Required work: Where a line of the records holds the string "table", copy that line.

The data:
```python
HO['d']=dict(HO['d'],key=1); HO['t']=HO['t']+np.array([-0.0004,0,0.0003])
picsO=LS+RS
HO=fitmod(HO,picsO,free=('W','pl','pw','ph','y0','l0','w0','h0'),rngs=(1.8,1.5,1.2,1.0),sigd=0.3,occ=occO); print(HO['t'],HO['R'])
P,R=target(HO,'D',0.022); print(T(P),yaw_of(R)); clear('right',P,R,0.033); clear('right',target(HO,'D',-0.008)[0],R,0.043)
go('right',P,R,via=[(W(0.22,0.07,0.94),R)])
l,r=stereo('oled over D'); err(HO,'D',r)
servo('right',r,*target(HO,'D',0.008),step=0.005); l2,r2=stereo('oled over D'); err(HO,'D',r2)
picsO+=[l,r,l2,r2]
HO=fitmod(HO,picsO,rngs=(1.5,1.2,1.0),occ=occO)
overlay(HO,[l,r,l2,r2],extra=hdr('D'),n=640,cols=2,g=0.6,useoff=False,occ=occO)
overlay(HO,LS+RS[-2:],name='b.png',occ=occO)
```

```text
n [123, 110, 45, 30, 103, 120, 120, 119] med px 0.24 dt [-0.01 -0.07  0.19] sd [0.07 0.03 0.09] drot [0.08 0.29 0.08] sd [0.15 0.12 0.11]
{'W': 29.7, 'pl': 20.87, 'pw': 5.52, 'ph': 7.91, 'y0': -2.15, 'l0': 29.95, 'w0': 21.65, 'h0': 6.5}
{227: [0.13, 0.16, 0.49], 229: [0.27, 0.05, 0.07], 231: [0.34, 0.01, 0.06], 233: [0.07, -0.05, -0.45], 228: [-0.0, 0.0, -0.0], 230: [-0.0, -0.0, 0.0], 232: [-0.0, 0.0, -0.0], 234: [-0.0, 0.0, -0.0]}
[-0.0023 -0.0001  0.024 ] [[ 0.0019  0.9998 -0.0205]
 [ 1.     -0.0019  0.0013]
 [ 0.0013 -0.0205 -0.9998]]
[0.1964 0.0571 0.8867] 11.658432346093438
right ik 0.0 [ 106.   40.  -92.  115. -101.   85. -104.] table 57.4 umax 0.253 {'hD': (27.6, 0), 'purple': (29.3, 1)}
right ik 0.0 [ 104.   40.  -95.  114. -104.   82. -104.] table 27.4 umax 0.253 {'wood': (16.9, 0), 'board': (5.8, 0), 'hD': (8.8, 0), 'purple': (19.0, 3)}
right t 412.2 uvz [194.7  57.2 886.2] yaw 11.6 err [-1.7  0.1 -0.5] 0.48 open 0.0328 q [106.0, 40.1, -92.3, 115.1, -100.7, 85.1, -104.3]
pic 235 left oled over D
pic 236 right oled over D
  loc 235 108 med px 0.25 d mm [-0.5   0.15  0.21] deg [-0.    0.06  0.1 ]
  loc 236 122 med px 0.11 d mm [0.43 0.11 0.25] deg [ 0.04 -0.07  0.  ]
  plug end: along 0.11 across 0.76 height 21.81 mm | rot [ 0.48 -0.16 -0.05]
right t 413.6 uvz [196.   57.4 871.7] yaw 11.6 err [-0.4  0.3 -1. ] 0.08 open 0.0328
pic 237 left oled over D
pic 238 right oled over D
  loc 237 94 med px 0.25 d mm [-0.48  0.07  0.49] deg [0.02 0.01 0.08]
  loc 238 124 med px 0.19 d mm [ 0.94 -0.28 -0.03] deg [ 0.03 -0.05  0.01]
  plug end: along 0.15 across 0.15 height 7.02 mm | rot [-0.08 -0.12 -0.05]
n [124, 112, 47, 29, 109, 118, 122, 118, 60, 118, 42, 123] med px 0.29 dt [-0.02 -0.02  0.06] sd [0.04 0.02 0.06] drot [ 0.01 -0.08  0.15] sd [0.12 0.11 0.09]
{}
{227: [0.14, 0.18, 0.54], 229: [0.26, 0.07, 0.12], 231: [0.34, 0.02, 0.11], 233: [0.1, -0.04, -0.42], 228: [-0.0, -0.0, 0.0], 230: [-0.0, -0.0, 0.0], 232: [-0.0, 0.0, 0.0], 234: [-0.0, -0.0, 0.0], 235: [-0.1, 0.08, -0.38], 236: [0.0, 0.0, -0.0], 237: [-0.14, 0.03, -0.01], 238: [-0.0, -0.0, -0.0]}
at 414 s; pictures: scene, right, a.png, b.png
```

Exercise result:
right ik 0.0 [ 106.   40.  -92.  115. -101.   85. -104.] table 57.4 umax 0.253 {'hD': (27.6, 0), 'purple': (29.3, 1)}
right ik 0.0 [ 104.   40.  -95.  114. -104.   82. -104.] table 27.4 umax 0.253 {'wood': (16.9, 0), 'board': (5.8, 0), 'hD': (8.8, 0), 'purple': (19.0, 3)}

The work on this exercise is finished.